Daniel De Leon editorial : "State Socialism"

(Advertisements)


'State Socialism'
Daniel De Leon
from the Daily People, February 17, 1911

Web site editor's comment: OCR from a reprinting in The Weekly People. I did not note the date of the clipping from the Weekly People. The ellipsis in the fourth paragraph is presented here as given as in that reprint. -- M.L.

A De Leon editorial

Marx and the State

"STATE SOCIALISM"

(Daily People, February 17, 1911)

A California correspondent is intensely anxious to know whether Marx and Engels were "State Socialists," also whether the Editor of the Daily People is a "State Socialist."

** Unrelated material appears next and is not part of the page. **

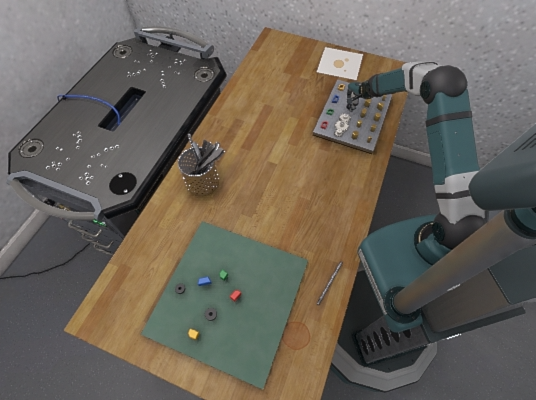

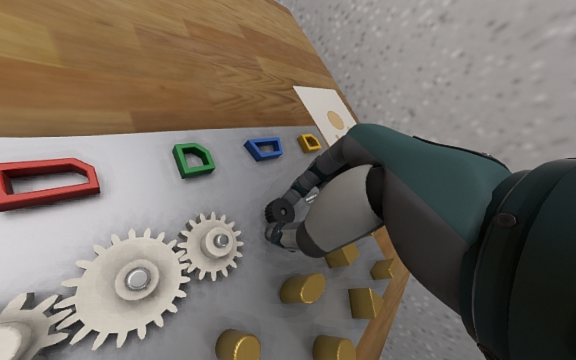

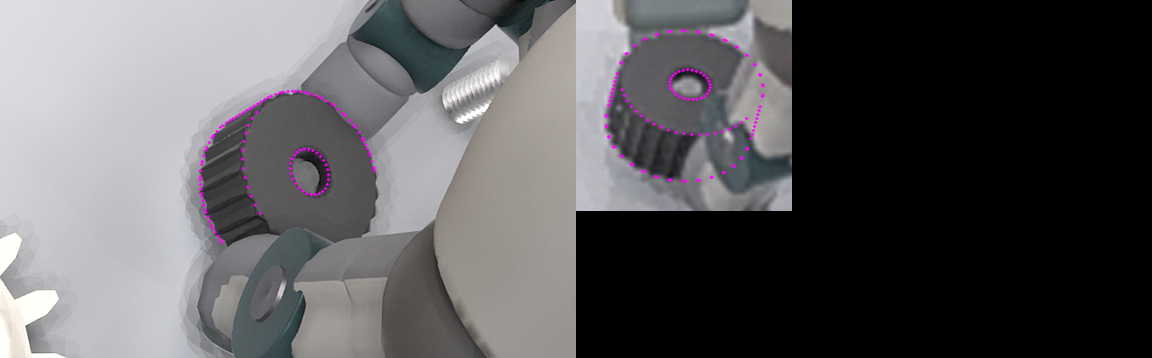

No Socialist is a "State Socialist."

"State Socialism" is a concept that flows from pure and simple political Socialism. It is a concept that ignores the necessity of the union in the achievement and perpetuation of the revolutionary act. In short, or to compress a good deal in a few words, "State Socialism" ignores the origin of the State; hence, the inevitableness of the State's downfall; hence, and finally, the inevitableness of governmental structure that breaks loose from the structure of State rule to make room for the structure of industrial administration. The Socialist Republic, labored for by the Socialist and pointed to by Marx and Engels, is, accordingly, something wholly different from State Socialism.

.... The Socialist Commonwealth, whose existence, according to the words of Marx, requires the classconscious union as a condition precedent, marks an era that harkens back to that of primitive communism, an era when the State was not known, and was unknowable -- as unknown as slavery.

Indeed, "State Socialism" is a contradiction in terms. We shall either have Socialism -- and that means that the State shall have vanished; or we shalT preserve the State, and then we shall have no Socialism.